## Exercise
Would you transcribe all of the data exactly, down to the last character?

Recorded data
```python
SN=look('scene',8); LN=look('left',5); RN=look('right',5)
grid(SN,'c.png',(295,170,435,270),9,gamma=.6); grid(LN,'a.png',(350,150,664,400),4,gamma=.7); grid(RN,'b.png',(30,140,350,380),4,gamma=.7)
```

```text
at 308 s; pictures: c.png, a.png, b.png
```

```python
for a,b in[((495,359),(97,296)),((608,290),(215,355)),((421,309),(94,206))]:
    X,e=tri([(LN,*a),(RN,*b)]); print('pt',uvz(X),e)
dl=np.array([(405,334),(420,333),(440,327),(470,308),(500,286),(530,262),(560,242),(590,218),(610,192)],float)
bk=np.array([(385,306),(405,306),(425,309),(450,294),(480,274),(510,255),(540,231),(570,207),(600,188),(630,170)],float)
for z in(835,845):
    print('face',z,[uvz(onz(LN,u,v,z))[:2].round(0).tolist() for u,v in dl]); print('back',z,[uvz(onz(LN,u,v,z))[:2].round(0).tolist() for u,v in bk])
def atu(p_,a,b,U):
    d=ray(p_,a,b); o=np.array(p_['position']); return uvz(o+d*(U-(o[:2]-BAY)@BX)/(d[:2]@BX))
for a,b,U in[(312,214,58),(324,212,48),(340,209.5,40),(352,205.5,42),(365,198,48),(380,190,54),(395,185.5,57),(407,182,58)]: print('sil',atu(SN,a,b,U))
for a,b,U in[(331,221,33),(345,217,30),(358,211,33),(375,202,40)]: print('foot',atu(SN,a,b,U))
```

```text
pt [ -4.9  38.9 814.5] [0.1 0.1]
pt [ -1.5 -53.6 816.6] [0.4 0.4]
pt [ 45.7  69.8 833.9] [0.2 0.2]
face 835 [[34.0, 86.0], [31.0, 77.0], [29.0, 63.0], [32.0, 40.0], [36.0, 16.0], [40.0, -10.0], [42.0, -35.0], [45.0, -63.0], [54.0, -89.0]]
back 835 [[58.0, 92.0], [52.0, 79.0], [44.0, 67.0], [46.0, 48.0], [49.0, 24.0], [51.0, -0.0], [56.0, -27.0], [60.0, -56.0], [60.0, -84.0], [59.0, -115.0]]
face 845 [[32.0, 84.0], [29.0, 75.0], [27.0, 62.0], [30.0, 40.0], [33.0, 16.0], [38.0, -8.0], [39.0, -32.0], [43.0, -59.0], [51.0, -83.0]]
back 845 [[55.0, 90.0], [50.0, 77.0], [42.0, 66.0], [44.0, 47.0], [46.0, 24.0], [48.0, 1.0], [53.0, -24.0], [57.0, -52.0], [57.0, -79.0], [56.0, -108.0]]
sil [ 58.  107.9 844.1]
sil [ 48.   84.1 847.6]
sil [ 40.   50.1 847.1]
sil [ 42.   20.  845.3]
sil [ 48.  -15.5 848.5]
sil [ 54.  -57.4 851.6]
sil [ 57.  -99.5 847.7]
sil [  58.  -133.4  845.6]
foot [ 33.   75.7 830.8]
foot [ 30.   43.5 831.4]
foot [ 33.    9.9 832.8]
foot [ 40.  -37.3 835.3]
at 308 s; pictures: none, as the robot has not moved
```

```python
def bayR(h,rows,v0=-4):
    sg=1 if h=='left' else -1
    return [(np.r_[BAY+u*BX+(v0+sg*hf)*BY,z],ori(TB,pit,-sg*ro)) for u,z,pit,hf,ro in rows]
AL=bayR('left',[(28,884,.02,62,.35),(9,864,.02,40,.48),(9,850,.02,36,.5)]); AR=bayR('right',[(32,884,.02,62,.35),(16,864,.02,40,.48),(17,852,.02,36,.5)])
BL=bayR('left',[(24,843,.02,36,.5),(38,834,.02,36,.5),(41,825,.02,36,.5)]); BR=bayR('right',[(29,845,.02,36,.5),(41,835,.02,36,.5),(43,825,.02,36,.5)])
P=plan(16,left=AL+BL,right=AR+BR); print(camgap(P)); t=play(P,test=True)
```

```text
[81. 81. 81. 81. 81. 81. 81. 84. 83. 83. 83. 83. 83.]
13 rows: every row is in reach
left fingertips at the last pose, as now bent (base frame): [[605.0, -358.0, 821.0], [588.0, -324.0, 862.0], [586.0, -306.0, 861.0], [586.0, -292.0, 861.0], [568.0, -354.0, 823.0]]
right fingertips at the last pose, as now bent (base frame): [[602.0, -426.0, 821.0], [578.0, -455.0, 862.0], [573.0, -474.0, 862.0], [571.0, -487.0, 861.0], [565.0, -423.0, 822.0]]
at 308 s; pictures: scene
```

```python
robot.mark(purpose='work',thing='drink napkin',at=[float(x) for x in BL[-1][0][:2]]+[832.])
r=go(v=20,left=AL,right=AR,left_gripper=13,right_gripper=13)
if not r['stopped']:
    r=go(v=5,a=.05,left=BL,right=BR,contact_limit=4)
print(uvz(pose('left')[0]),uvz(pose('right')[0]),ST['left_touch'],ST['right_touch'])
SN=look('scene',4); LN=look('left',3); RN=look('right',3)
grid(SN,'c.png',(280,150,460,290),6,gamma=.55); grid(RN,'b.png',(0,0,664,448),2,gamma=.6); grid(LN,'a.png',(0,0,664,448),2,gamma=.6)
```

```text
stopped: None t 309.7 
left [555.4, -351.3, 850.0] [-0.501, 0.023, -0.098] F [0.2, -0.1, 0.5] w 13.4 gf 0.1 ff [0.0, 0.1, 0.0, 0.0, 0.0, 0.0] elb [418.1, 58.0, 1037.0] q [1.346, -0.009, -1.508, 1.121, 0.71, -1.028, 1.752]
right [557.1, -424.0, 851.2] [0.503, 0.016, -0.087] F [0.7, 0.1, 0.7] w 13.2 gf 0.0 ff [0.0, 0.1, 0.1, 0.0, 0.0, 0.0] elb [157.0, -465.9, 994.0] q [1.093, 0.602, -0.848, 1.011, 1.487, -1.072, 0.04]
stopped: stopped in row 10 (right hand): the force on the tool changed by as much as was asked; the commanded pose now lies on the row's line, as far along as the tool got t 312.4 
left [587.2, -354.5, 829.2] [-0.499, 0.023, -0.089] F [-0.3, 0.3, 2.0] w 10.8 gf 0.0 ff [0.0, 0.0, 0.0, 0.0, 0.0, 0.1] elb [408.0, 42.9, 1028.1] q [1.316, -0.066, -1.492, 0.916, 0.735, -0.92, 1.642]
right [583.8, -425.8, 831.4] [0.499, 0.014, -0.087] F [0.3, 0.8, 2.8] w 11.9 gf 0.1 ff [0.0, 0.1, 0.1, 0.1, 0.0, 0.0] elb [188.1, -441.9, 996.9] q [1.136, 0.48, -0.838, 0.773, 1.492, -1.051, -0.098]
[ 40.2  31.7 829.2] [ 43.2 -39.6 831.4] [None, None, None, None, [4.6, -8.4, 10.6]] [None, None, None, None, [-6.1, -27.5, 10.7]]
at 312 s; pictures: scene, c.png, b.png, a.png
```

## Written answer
```python
SN=look('scene',8); LN=look('left',5); RN=look('right',5)
grid(SN,'c.png',(295,170,435,270),9,gamma=.6); grid(LN,'a.png',(350,150,664,400),4,gamma=.7); grid(RN,'b.png',(30,140,350,380),4,gamma=.7)
```

```text
at 308 s; pictures: c.png, a.png, b.png
```

```python
for a,b in[((495,359),(97,296)),((608,290),(215,355)),((421,309),(94,206))]:
    X,e=tri([(LN,*a),(RN,*b)]); print('pt',uvz(X),e)
dl=np.array([(405,334),(420,333),(440,327),(470,308),(500,286),(530,262),(560,242),(590,218),(610,192)],float)
bk=np.array([(385,306),(405,306),(425,309),(450,294),(480,274),(510,255),(540,231),(570,207),(600,188),(630,170)],float)
for z in(835,845):
    print('face',z,[uvz(onz(LN,u,v,z))[:2].round(0).tolist() for u,v in dl]); print('back',z,[uvz(onz(LN,u,v,z))[:2].round(0).tolist() for u,v in bk])
def atu(p_,a,b,U):
    d=ray(p_,a,b); o=np.array(p_['position']); return uvz(o+d*(U-(o[:2]-BAY)@BX)/(d[:2]@BX))
for a,b,U in[(312,214,58),(324,212,48),(340,209.5,40),(352,205.5,42),(365,198,48),(380,190,54),(395,185.5,57),(407,182,58)]: print('sil',atu(SN,a,b,U))
for a,b,U in[(331,221,33),(345,217,30),(358,211,33),(375,202,40)]: print('foot',atu(SN,a,b,U))
```

```text
pt [ -4.9  38.9 814.5] [0.1 0.1]
pt [ -1.5 -53.6 816.6] [0.4 0.4]
pt [ 45.7  69.8 833.9] [0.2 0.2]
face 835 [[34.0, 86.0], [31.0, 77.0], [29.0, 63.0], [32.0, 40.0], [36.0, 16.0], [40.0, -10.0], [42.0, -35.0], [45.0, -63.0], [54.0, -89.0]]
back 835 [[58.0, 92.0], [52.0, 79.0], [44.0, 67.0], [46.0, 48.0], [49.0, 24.0], [51.0, -0.0], [56.0, -27.0], [60.0, -56.0], [60.0, -84.0], [59.0, -115.0]]
face 845 [[32.0, 84.0], [29.0, 75.0], [27.0, 62.0], [30.0, 40.0], [33.0, 16.0], [38.0, -8.0], [39.0, -32.0], [43.0, -59.0], [51.0, -83.0]]
back 845 [[55.0, 90.0], [50.0, 77.0], [42.0, 66.0], [44.0, 47.0], [46.0, 24.0], [48.0, 1.0], [53.0, -24.0], [57.0, -52.0], [57.0, -79.0], [56.0, -108.0]]
sil [ 58.  107.9 844.1]
sil [ 48.   84.1 847.6]
sil [ 40.   50.1 847.1]
sil [ 42.   20.  845.3]
sil [ 48.  -15.5 848.5]
sil [ 54.  -57.4 851.6]
sil [ 57.  -99.5 847.7]
sil [  58.  -133.4  845.6]
foot [ 33.   75.7 830.8]
foot [ 30.   43.5 831.4]
foot [ 33.    9.9 832.8]
foot [ 40.  -37.3 835.3]
at 308 s; pictures: none, as the robot has not moved
```

```python
def bayR(h,rows,v0=-4):
    sg=1 if h=='left' else -1
    return [(np.r_[BAY+u*BX+(v0+sg*hf)*BY,z],ori(TB,pit,-sg*ro)) for u,z,pit,hf,ro in rows]
AL=bayR('left',[(28,884,.02,62,.35),(9,864,.02,40,.48),(9,850,.02,36,.5)]); AR=bayR('right',[(32,884,.02,62,.35),(16,864,.02,40,.48),(17,852,.02,36,.5)])
BL=bayR('left',[(24,843,.02,36,.5),(38,834,.02,36,.5),(41,825,.02,36,.5)]); BR=bayR('right',[(29,845,.02,36,.5),(41,835,.02,36,.5),(43,825,.02,36,.5)])
P=plan(16,left=AL+BL,right=AR+BR); print(camgap(P)); t=play(P,test=True)
```

```text
[81. 81. 81. 81. 81. 81. 81. 84. 83. 83. 83. 83. 83.]
13 rows: every row is in reach
left fingertips at the last pose, as now bent (base frame): [[605.0, -358.0, 821.0], [588.0, -324.0, 862.0], [586.0, -306.0, 861.0], [586.0, -292.0, 861.0], [568.0, -354.0, 823.0]]
right fingertips at the last pose, as now bent (base frame): [[602.0, -426.0, 821.0], [578.0, -455.0, 862.0], [573.0, -474.0, 862.0], [571.0, -487.0, 861.0], [565.0, -423.0, 822.0]]
at 308 s; pictures: scene
```

```python
robot.mark(purpose='work',thing='drink napkin',at=[float(x) for x in BL[-1][0][:2]]+[832.])
r=go(v=20,left=AL,right=AR,left_gripper=13,right_gripper=13)
if not r['stopped']:
    r=go(v=5,a=.05,left=BL,right=BR,contact_limit=4)
print(uvz(pose('left')[0]),uvz(pose('right')[0]),ST['left_touch'],ST['right_touch'])
SN=look('scene',4); LN=look('left',3); RN=look('right',3)
grid(SN,'c.png',(280,150,460,290),6,gamma=.55); grid(RN,'b.png',(0,0,664,448),2,gamma=.6); grid(LN,'a.png',(0,0,664,448),2,gamma=.6)
```

```text
stopped: None t 309.7 
left [555.4, -351.3, 850.0] [-0.501, 0.023, -0.098] F [0.2, -0.1, 0.5] w 13.4 gf 0.1 ff [0.0, 0.1, 0.0, 0.0, 0.0, 0.0] elb [418.1, 58.0, 1037.0] q [1.346, -0.009, -1.508, 1.121, 0.71, -1.028, 1.752]
right [557.1, -424.0, 851.2] [0.503, 0.016, -0.087] F [0.7, 0.1, 0.7] w 13.2 gf 0.0 ff [0.0, 0.1, 0.1, 0.0, 0.0, 0.0] elb [157.0, -465.9, 994.0] q [1.093, 0.602, -0.848, 1.011, 1.487, -1.072, 0.04]
stopped: stopped in row 10 (right hand): the force on the tool changed by as much as was asked; the commanded pose now lies on the row's line, as far along as the tool got t 312.4 
left [587.2, -354.5, 829.2] [-0.499, 0.023, -0.089] F [-0.3, 0.3, 2.0] w 10.8 gf 0.0 ff [0.0, 0.0, 0.0, 0.0, 0.0, 0.1] elb [408.0, 42.9, 1028.1] q [1.316, -0.066, -1.492, 0.916, 0.735, -0.92, 1.642]
right [583.8, -425.8, 831.4] [0.499, 0.014, -0.087] F [0.3, 0.8, 2.8] w 11.9 gf 0.1 ff [0.0, 0.1, 0.1, 0.1, 0.0, 0.0] elb [188.1, -441.9, 996.9] q [1.136, 0.48, -0.838, 0.773, 1.492, -1.051, -0.098]
[ 40.2  31.7 829.2] [ 43.2 -39.6 831.4] [None, None, None, None, [4.6, -8.4, 10.6]] [None, None, None, None, [-6.1, -27.5, 10.7]]
at 312 s; pictures: scene, c.png, b.png, a.png
```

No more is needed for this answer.